A pesar de que los diferentes estudios médicos no reflejaban, con claridad, la causa de tales trastornos, la sospecha se me hacía más evidente mientras el manto de la enfermedad empezaba, por momentos, a doblegar la subjetividad en su relación con el mundo presente. Un sentimiento de abatimiento, mezclado con tristeza, ansiedad y temor, se fueron mezclando con tenacidad al cuadro banal de despistes y lapsus del inicio, dejando entrever una cierta pérdida de autonomía en sus funciones más rutinarias. Sin embargo, más que el deterioro propiamente neurológico, lo que primaba en este caso era la sensación de desesperanza, abatimiento, tristeza o ansiedad con respecto a una mente que se mostraba inquieta por el sutil derrumbe cada vez más progresivo. Son matices que el paciente no podía explicar bien, ni mucho menos entender, pero que mostraba a través de palabras, miradas o movimientos corporales, dando así cuenta de la vivencia, de que el mundo de antes comenzaba a ser muy distinto del actual.

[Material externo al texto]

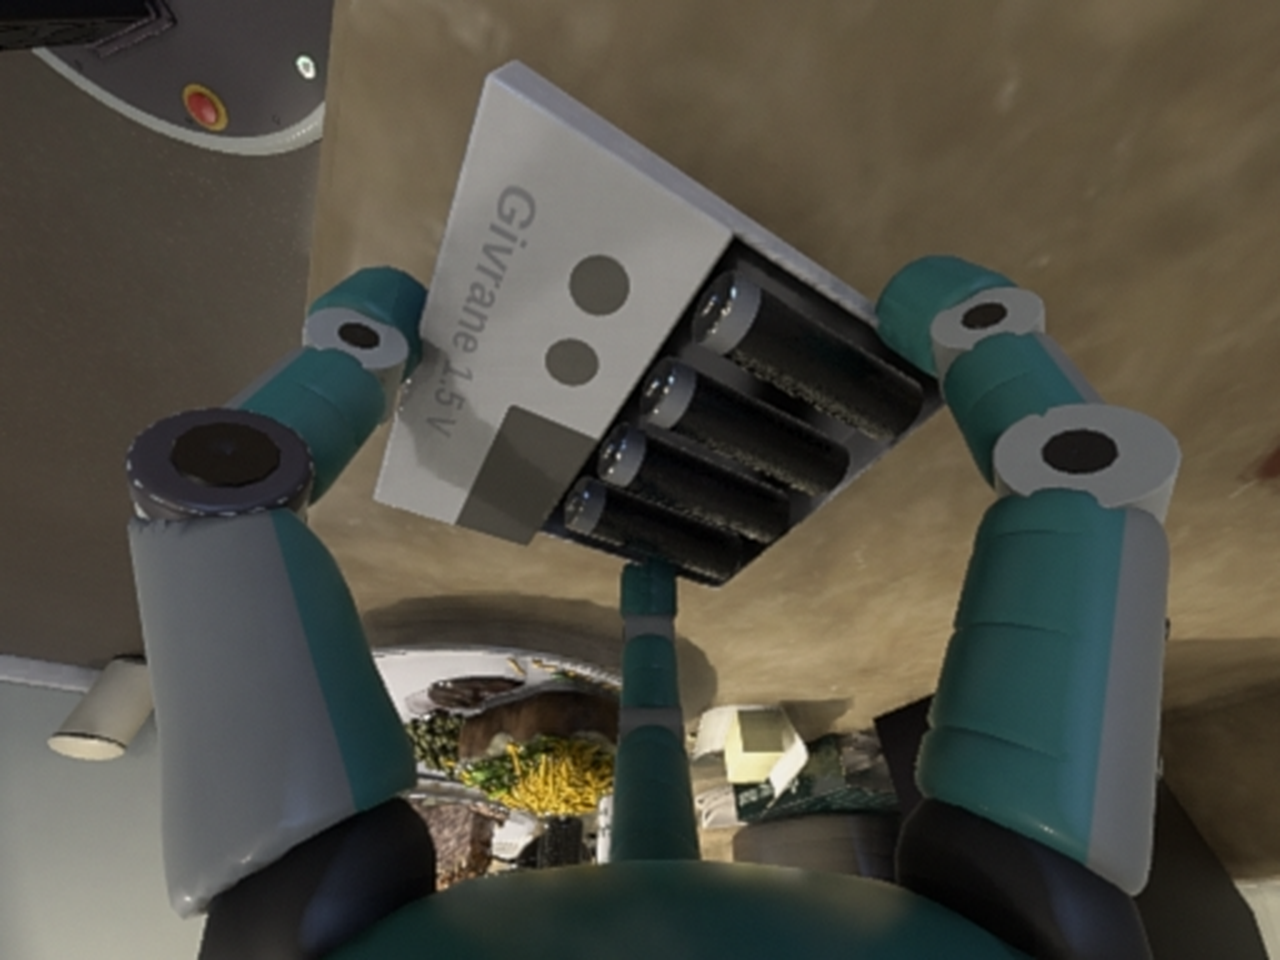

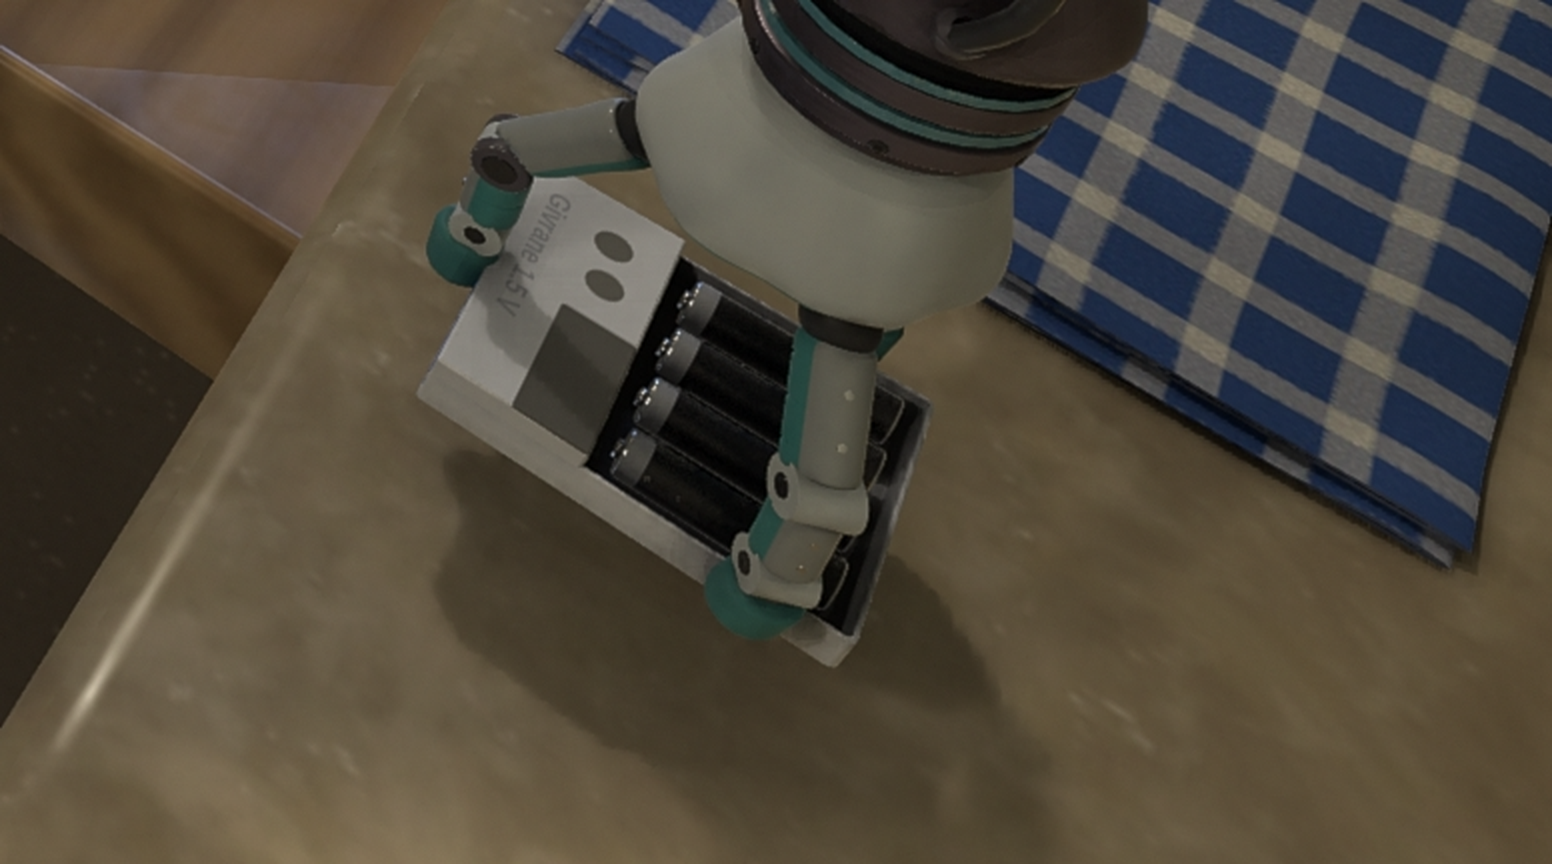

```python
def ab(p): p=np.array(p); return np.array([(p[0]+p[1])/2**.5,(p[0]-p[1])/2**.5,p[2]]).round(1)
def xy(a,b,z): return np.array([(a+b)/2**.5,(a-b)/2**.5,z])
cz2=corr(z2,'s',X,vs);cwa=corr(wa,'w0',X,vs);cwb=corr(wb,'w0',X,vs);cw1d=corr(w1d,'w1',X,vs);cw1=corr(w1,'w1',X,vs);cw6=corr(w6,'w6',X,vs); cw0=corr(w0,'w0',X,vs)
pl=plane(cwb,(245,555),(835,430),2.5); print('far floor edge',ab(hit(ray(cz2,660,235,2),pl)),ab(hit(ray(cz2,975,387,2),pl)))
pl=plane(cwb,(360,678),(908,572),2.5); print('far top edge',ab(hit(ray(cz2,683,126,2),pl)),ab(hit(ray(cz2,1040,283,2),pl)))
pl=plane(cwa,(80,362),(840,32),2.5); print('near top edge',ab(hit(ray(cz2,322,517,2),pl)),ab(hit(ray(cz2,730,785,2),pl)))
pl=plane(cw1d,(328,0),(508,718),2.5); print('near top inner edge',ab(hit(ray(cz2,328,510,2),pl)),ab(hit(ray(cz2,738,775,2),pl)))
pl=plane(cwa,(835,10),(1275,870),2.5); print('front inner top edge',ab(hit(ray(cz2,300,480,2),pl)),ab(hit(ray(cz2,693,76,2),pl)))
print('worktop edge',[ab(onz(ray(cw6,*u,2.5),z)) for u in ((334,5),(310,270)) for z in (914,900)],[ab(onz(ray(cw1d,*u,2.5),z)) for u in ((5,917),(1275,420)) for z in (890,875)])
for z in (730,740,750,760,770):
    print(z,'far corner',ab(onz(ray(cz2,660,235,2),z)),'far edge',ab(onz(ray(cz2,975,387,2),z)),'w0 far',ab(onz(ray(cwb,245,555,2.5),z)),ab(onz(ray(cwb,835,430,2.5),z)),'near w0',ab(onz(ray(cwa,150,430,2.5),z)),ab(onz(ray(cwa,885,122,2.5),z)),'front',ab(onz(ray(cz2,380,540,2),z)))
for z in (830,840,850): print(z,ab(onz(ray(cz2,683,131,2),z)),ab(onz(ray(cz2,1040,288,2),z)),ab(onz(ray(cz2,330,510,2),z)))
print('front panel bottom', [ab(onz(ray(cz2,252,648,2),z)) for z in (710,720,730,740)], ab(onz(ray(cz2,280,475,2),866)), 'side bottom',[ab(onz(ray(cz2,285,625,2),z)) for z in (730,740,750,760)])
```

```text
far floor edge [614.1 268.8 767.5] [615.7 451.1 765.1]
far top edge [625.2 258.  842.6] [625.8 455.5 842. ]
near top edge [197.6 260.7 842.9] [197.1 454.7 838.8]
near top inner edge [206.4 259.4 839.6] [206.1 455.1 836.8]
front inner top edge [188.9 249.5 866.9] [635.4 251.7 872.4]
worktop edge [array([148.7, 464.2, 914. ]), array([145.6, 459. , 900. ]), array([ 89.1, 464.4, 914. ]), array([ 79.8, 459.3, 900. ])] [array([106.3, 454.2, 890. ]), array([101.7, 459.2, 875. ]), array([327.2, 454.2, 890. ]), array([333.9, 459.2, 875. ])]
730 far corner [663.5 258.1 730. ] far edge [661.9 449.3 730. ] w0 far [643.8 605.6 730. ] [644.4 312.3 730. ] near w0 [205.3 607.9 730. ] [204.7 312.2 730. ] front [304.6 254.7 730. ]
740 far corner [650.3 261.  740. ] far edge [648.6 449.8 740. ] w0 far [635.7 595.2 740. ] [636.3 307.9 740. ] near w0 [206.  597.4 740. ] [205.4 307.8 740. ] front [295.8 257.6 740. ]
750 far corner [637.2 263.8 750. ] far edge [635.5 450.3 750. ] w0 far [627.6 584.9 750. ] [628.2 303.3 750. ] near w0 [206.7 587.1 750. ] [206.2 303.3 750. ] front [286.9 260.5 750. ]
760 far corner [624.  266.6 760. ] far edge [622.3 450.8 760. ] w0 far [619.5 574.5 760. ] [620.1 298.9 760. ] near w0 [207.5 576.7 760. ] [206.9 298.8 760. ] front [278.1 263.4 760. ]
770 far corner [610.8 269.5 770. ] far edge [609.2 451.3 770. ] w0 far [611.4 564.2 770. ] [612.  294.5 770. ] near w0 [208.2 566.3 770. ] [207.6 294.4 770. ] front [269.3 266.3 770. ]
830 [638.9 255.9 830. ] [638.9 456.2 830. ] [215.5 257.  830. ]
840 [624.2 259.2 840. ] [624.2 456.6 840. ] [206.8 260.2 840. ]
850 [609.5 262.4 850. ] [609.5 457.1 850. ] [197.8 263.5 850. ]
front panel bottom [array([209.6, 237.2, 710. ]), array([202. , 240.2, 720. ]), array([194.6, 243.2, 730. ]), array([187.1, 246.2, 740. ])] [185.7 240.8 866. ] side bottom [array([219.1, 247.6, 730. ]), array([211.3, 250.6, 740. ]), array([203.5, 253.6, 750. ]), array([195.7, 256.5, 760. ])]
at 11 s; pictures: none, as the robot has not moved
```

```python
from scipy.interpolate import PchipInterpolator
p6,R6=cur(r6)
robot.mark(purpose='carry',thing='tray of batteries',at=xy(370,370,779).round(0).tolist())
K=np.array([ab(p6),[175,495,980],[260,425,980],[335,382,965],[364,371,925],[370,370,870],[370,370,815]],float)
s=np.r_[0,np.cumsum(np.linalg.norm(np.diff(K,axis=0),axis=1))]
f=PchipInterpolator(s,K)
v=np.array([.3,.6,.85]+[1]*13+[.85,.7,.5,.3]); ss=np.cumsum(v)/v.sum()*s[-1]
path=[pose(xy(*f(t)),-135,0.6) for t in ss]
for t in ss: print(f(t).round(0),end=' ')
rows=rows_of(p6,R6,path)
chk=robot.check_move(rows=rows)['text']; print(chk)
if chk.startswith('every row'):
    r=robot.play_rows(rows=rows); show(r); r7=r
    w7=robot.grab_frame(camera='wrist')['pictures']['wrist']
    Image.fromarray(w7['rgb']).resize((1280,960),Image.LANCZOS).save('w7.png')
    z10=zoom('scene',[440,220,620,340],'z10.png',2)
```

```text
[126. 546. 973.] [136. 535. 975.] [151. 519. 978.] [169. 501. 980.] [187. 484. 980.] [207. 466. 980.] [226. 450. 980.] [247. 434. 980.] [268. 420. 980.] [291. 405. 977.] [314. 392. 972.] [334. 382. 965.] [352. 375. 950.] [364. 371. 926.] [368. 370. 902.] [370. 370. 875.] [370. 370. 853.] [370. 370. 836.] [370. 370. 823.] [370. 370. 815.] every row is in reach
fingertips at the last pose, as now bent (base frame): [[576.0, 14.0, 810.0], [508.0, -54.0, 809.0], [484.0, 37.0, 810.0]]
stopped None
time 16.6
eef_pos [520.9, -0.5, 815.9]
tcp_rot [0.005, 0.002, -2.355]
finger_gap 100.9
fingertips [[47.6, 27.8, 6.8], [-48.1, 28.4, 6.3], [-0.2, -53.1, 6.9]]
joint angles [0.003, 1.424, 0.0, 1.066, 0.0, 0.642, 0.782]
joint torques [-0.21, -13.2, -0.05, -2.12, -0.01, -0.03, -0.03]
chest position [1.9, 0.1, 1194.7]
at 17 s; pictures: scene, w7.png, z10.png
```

Llegó un día en que, en plena calle, queriendo hacer la rutina diaria, surgió un episodio de confusión. De repente todo el barrio apareció distinto, como si las calles se hubieran transformado en un escenario extraño. Era como si la familiaridad en su recorrido se hubiera vuelto insólita. Aturdido y desconcertado trató de encontrar el regreso a casa, pero sin encontrar el modo adecuado. En un momento de angustia quedó expuesto a los coches, en medio de la carretera, como queriendo hallar salida a la confusión. El regreso sólo se pudo realizar gracias a la ayuda de personas que pudieron captar la situación y el momento de peligro.

En esa circunstancia los familiares, alarmados por la coyuntura desenmascarada, buscaron más explicaciones ante la sospecha de un mal que se aproximaba de forma lenta, pero sumamente eficaz. Por mi parte, la sospecha era ahora más que evidente y resultaba necesario ayudar a confrontarse con el curso de la enfermedad. Porque lo más difícil para todos, es poder afrontar la deriva de un ser querido, que antaño, ha sido, en algún momento, la referencia y brújula de orientación en nuestra vida. Es como si en el desplome de la subjetividad del amado se estuviera fraguando también el naufragio de la propia existencia.

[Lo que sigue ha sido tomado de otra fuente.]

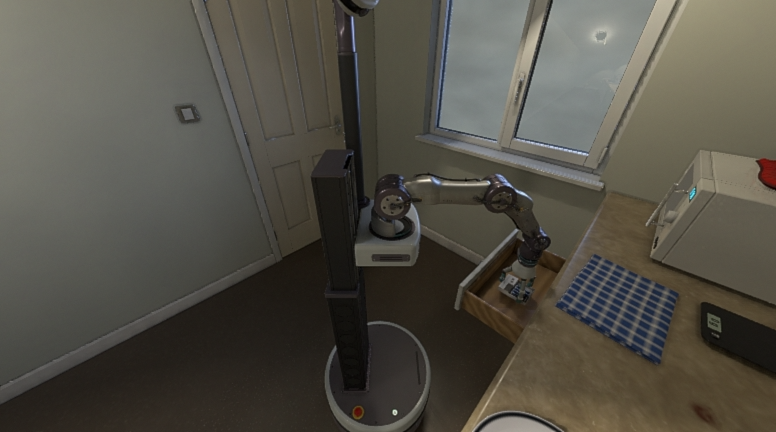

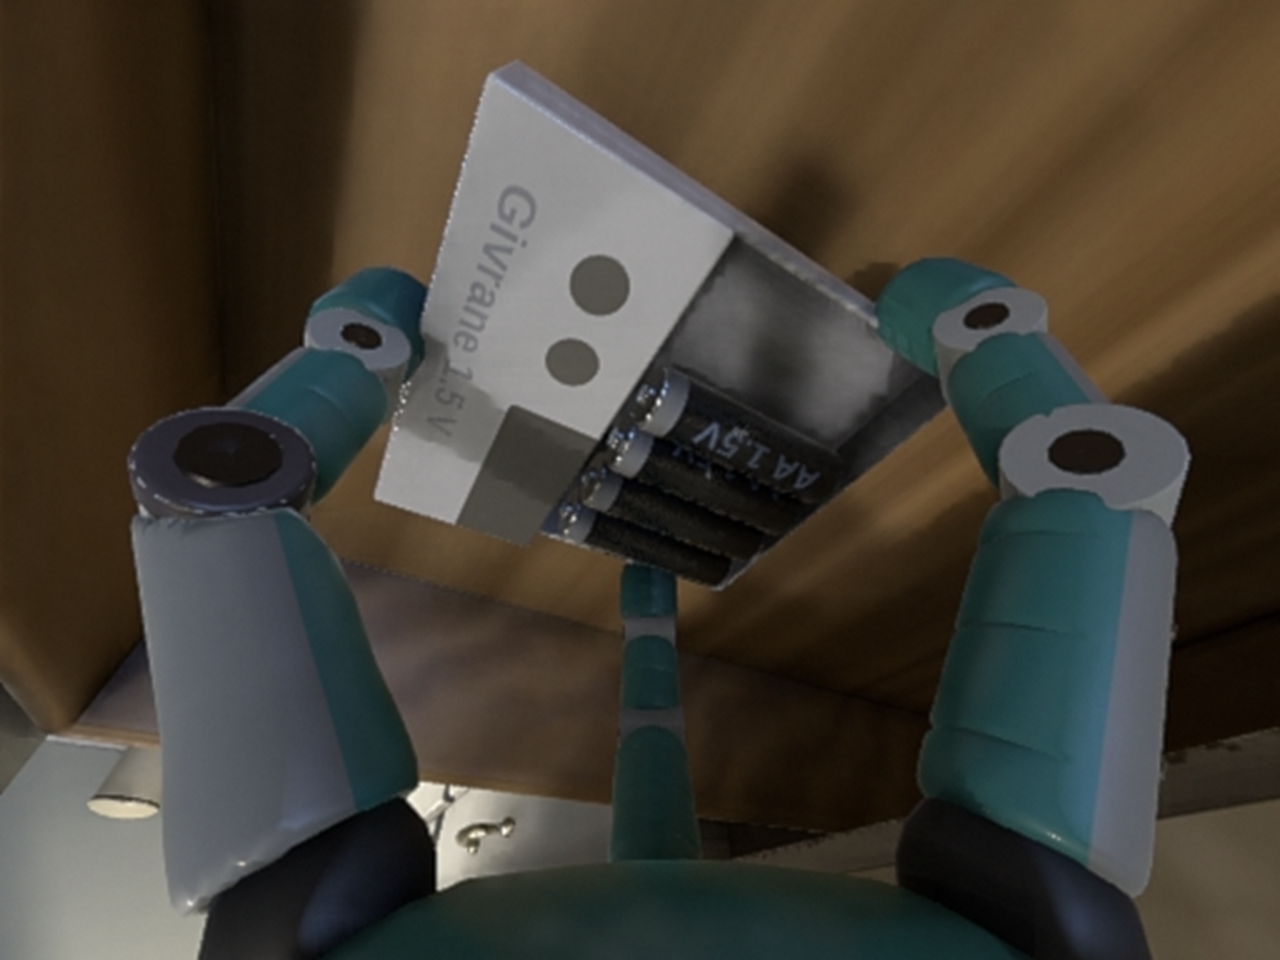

Con el paso del tiempo las manifestaciones de la enfermedad se fueron haciendo cada vez más evidentes. No sólo aparecieron con mayor frecuencia los desconciertos en el orden del día, sino también las alteraciones del sueño, la confusión de personas o un lenguaje alterado que anunciaba la presencia de la «otra personalidad». Aquella que, tras atravesar la barrera de la desconfianza, la suspicacia o el tinte claramente delirante, acabaría más tarde en el mutismo más silencioso, sólo alterado por las ocasionales coyunturas de la necesidad.

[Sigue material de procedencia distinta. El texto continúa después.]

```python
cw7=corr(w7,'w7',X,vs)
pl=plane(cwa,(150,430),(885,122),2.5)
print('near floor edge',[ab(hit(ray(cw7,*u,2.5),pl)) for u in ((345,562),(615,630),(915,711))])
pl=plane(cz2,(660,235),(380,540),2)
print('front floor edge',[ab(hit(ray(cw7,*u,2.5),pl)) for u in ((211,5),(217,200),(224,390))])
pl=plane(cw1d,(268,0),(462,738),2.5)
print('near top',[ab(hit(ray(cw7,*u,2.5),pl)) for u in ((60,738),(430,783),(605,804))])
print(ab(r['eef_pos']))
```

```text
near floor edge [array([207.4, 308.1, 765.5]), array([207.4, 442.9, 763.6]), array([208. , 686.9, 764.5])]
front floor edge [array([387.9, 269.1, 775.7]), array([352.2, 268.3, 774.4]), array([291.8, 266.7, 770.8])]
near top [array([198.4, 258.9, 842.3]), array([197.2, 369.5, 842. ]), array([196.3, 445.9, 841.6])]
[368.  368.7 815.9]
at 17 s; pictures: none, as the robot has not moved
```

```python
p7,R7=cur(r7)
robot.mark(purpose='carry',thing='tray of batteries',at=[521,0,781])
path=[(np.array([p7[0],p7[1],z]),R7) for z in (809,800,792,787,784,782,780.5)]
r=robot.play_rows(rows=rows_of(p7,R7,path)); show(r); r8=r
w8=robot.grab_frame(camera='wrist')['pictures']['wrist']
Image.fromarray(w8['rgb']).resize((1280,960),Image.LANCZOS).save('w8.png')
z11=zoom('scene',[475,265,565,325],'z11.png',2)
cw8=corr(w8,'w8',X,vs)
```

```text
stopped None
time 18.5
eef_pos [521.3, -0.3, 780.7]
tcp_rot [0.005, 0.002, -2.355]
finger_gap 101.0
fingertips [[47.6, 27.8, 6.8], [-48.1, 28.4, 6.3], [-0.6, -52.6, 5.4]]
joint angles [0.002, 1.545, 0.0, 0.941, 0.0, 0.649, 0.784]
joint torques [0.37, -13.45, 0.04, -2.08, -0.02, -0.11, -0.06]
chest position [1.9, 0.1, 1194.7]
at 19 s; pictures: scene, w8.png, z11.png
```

He vuelto a encontrarme con esa misma persona. Aparentemente no hay mente, ni tampoco conexión con nuestro mundo convencional. Pero tengo la impresión de que no es ajeno al contacto, ni tampoco a las palabras transmitidas con suavidad, o a una presencia gobernada por la calma. No sé si verdaderamente aprehende algo de mi existencia, pero siempre les digo a los familiares que procuren hablarles como si les entendieran, que se muestren lo más apacibles posible y que traten de recordar al ser que fue y no al que perciben en este momento. Para muchos todo esto puede parecer una incongruencia si siguen férreamente el modelo duro de la ciencia. Tal vez… En ese sentido, si es así, no se pierde nada. Sin embargo, si fuera lo contrario, se ganaría mucho.